Por ceñirnos a nuestra experiencia más directa, nos referimos sólo a España. La banca española, desde hace muchos decenios, ha sido considerada como un mercado oligopolista, con los siete grandes reuniéndose antaño en torno a Banesto y su longevo presidente, llegando a acuerdos de interés común, que dejamos al gusto y profesión de los historiadores económicos el darnos razón de ello. Los procesos de concentración bancaria, nos han dejado un número de entidades bancarias más reducido, con dos grandes: Banco de Santander y BBVA, algún mediano, amenazado de absorción y algunos pequeños carentes de atractivo para los grandes dada su insignificancia comparativa. La atención al cliente se ha resentido duramente en los últimos años, pero aún: ha quedado maltrecha. Ha contribuido a ello favor innegable de las instituciones públicas, el Banco de España en primer lugar, con sus métodos delicuescentes que convierten las quejas en un proceso laborioso ajeno a la espontaneidad de los clientes en sus quejas.

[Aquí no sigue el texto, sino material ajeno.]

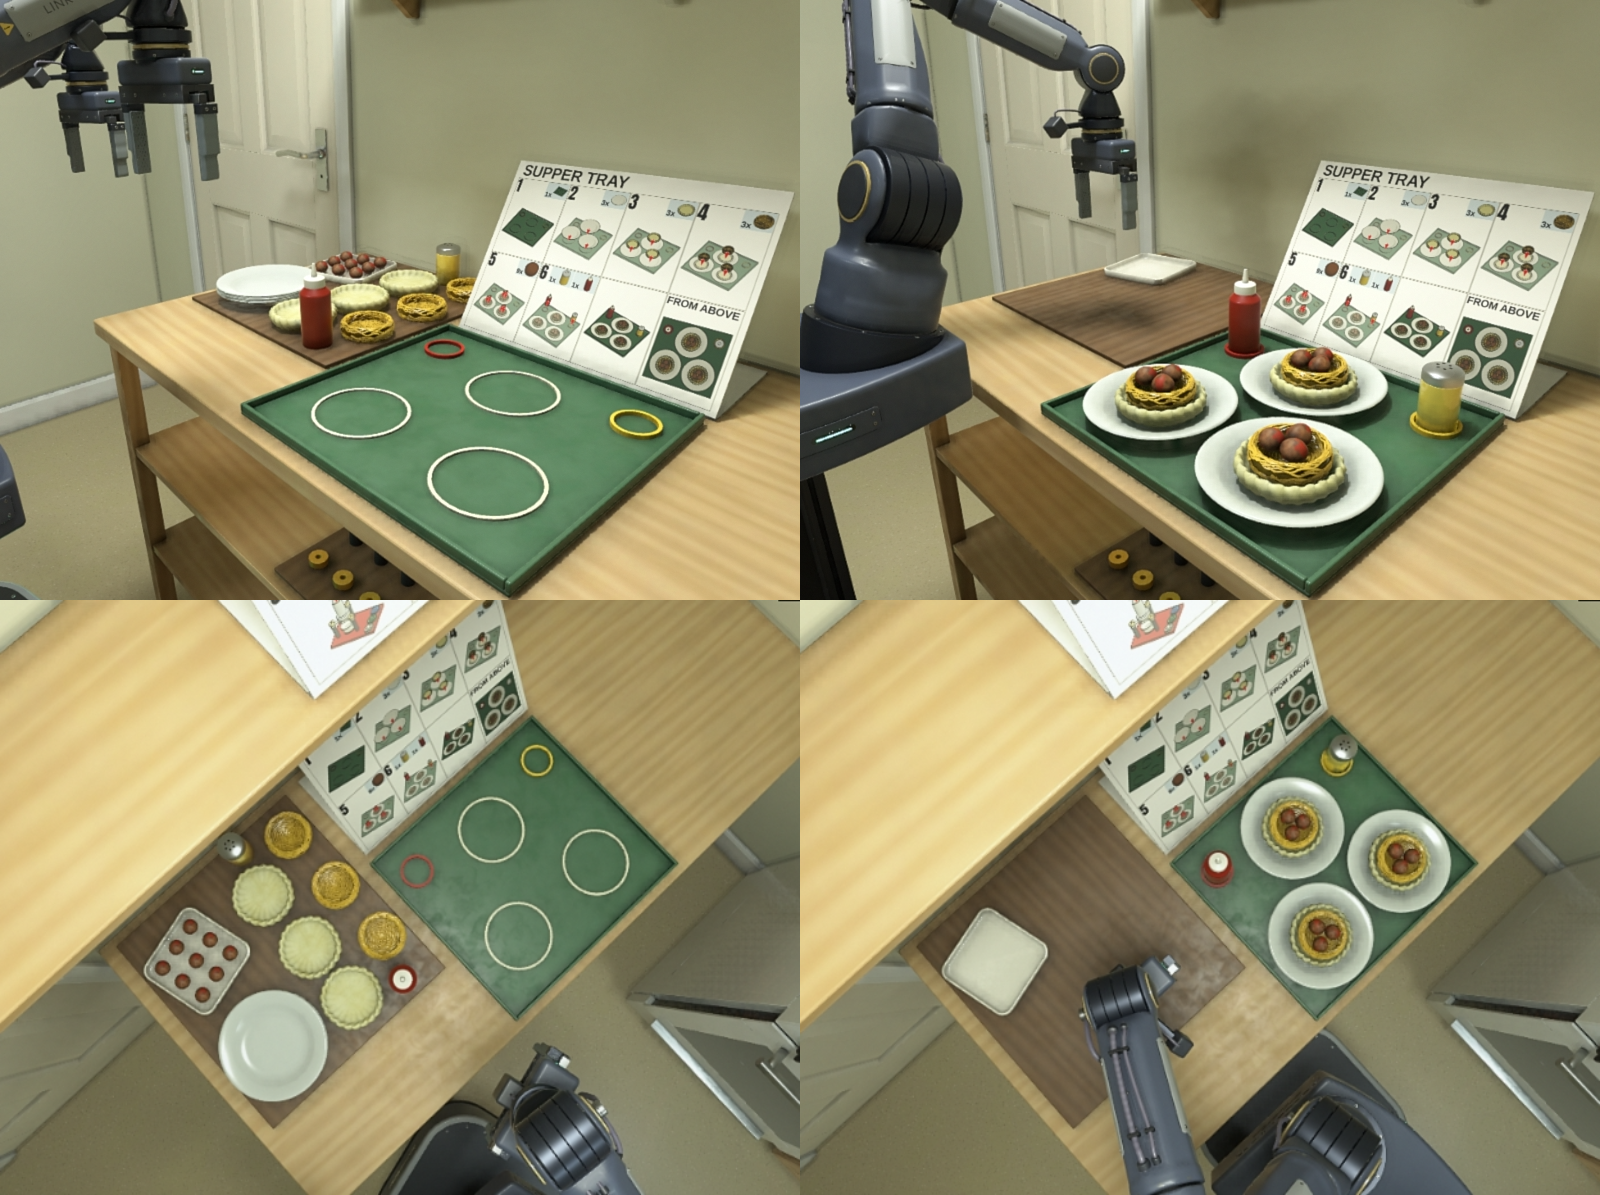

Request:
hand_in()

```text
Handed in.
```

El cliente común y corriente de un banco, que antaño operaba con cierta comodidad horaria (que obligó a que abrieran las agencias al menos una tarde a la semana, lo que permitió a muchos clientes trabajadores asalariados de otras empresas a poder operar sin haber de solicitar permisos no retribuidos de su horario laboral), y poder realizar sus operaciones de caja (ingresos y reintegros de dinero contante y sonante), ve ahora que, cada vez más y arguyendo los bancos la causa tecnológica, que su manera espontánea de acomodarse a los horarios comerciales de las oficinas se ha reducido de manera que los bancos puedan reducir la atención directa al público, incluso ahora el horario de caja, o sea, de poder ingresar o retirar el dinero propio que había depositado anteriormente en el banco, llevado al extremo de uno de los grandes bancos españoles a los que hay que solicitar cita previa para ello (habiendo de solicitarla por Internet o mediante un código QR, dicen, pero no presentándose en la oficina), anticipándole ya el banco que se pretende hacer desaparecer las cajas y que sólo pueda obtenerse en cajeros automáticos mediante tarjeta de débito, privándole del acto inmediato, que puede ser fruto de una necesidad urgente, de obtener efectivo sin necesidad de otro medio que identificarse y firmar.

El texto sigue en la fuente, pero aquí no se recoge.